Monitor kernel logs for repeated 'mlx4' or 'RDMA' error messages, particularly those mentioning SRQ events or memory access violations. Tools like auditd can track RDMA subsystem calls. Look for kernel warnings or panics that reference mlx4_srq_event() in stack traces. On running systems, review dmesg for rate-limited kernel warnings or BUG/OOPS messages shortly after RDMA device events. Network telemetry showing unexpected InfiniBand frame errors or link resets may also indicate exploitation attempts. Intrusion detection systems should flag local process activity that manipulates RDMA device event queues or performs rapid device state transitions.

Why prioritize this

Prioritize this patch for systems running the mlx4 RDMA driver in multi-tenant or shared-access environments. The HIGH severity (CVSS 7.8) reflects local exploitability combined with high impact on all three security dimensions. While not yet in the known exploited vulnerabilities catalog, the low barrier to trigger events and deterministic crash paths make this a medium-term risk. Organizations running HPC, enterprise storage, or virtualization clusters should patch within 2–4 weeks; others can follow standard monthly patching cycles.

Risk score, explained

CVSS 3.1 score of 7.8 (HIGH) reflects: Attack Vector Local (requires presence on target), Attack Complexity Low (race is straightforward), Privileges Required Low (standard user suffices), User Interaction None (event-driven), Scope Unchanged (kernel-only), and impact of High on all three CIA dimensions (crash = availability loss; memory corruption = integrity/confidentiality loss). The score appropriately weights local-only access against high kernel-level impact. Organizations should not underestimate this score in RDMA-enabled infrastructure.

Frequently asked questions

Does this affect systems without InfiniBand hardware or RDMA capability?

No. This vulnerability is specific to the mlx4 RDMA driver, which is only present and active on systems with Mellanox InfiniBand adapters or compatible RDMA hardware. Standard Ethernet-only systems are not affected.

Can this be exploited remotely over the network?

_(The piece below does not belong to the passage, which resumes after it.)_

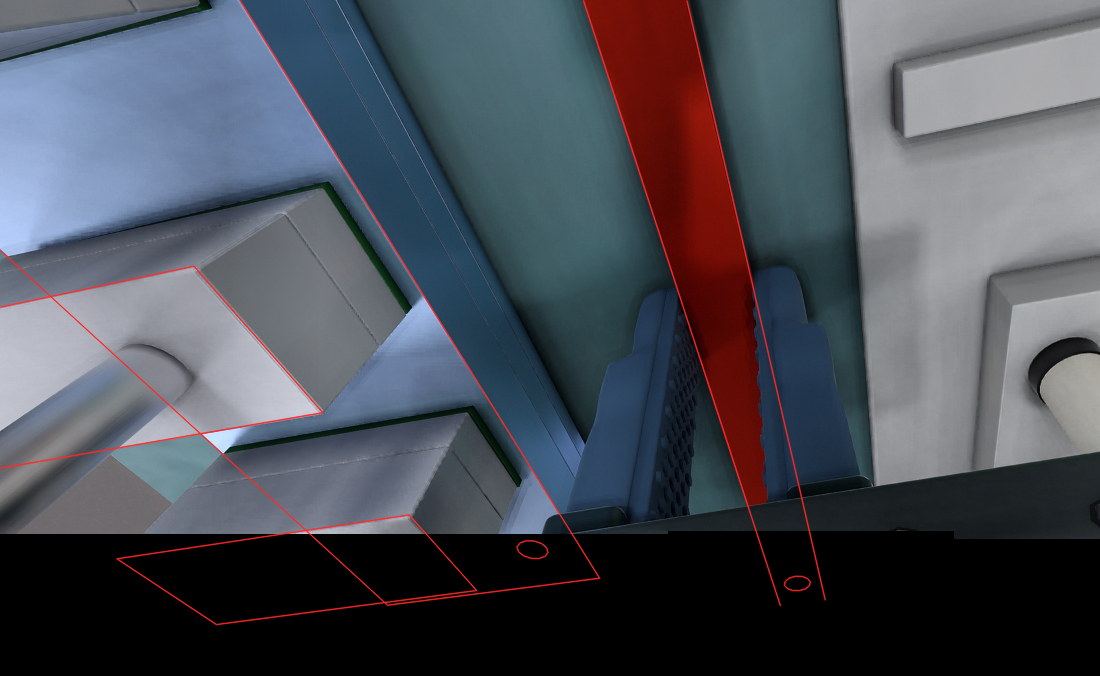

No. Exploitation requires local code execution (unprivileged user access) on the target system. An attacker cannot trigger this vulnerability remotely; they must have a shell or user account on the affected machine.

What is the risk if I cannot patch immediately?

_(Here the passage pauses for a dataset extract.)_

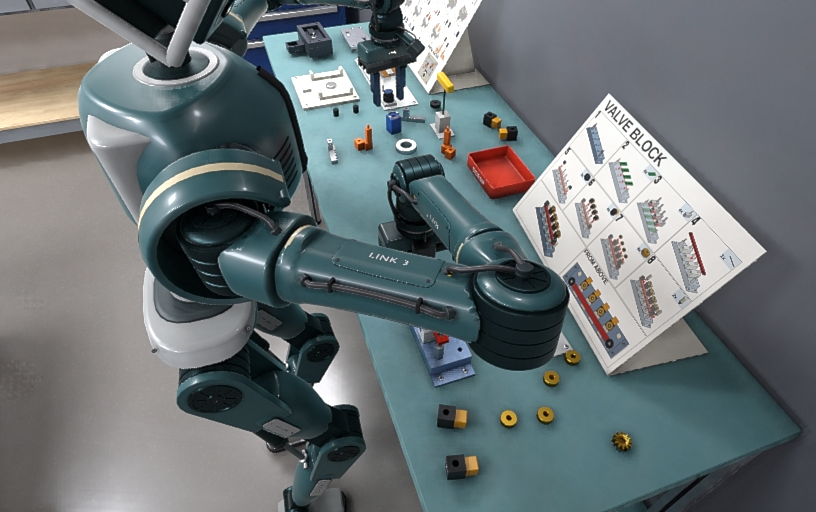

In single-user or non-shared systems, risk is lower if local users are trusted. In multi-tenant environments (shared HPC clusters, cloud VMs, containers), restrict RDMA access, disable the mlx4 module if unused, or isolate RDMA workloads to trusted processes while awaiting patches.

Why does this affect RDMA specifically?

RDMA hardware requires kernel-level event handlers to manage connection and transfer state asynchronously. The mlx4 driver's SRQ event handler was unsafe against partially initialized objects and timing races between initialization and event delivery—a problem endemic to early RDMA driver designs that has been progressively fixed across vendor implementations.

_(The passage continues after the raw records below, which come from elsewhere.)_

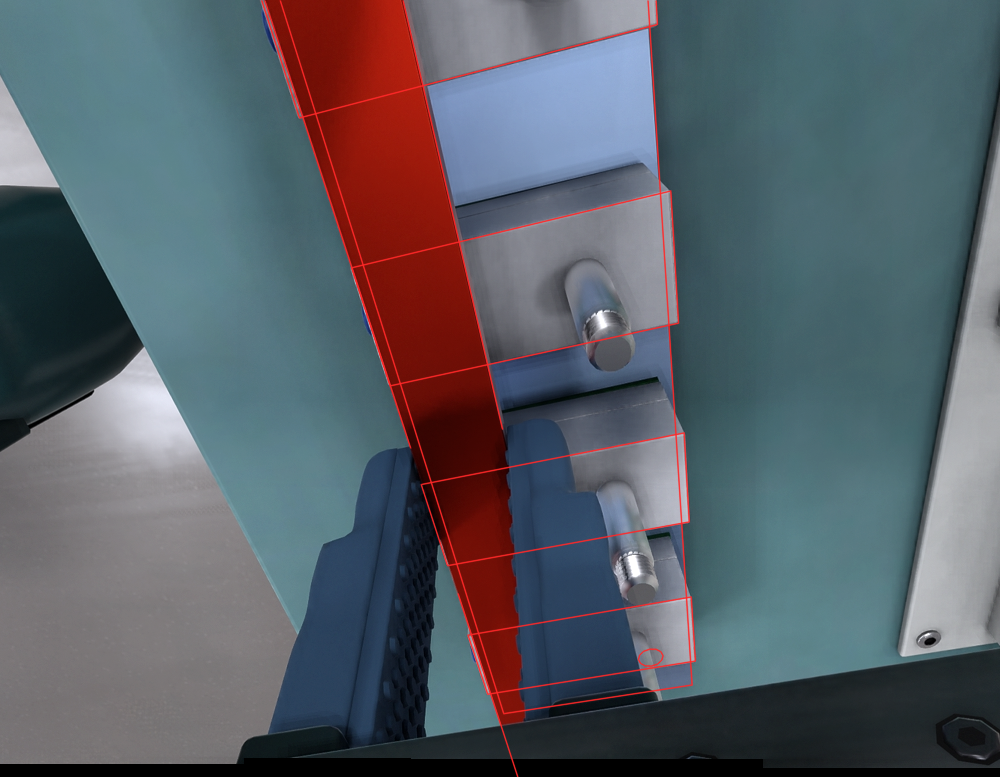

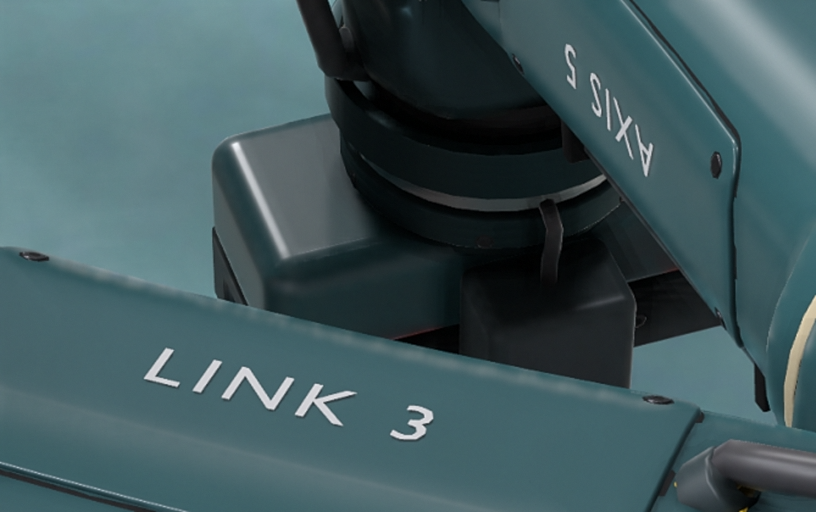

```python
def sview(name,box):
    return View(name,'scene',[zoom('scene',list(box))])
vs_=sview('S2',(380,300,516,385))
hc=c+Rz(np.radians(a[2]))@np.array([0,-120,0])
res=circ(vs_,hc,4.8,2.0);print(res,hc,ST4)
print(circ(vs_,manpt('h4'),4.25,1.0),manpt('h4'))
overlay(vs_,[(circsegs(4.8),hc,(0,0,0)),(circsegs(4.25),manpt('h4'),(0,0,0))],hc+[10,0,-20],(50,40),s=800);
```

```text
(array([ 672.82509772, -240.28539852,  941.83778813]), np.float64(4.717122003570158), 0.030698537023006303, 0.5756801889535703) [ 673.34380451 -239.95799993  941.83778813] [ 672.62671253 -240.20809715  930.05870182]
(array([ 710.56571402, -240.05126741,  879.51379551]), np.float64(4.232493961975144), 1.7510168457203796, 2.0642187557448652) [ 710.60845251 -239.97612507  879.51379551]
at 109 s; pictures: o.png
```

This analysis is based on public vulnerability data available as of the stated publication date. CVSS scores and patch details reflect information from kernel.org and associated vendor advisories at time of publication. Organizations should verify patch availability and compatibility with their specific kernel version and distribution before deployment. Testing in a non-production environment is strongly recommended. This writeup does not constitute legal or compliance advice; consult your organization's security and legal teams regarding deadline and regulatory obligations. Actual exploitability may vary based on kernel configuration, driver version, hardware, and workload characteristics. Source: NVD (public-domain), retrieved 2026-07-07. Analysis generated by SEC.co (claude-haiku-4-5).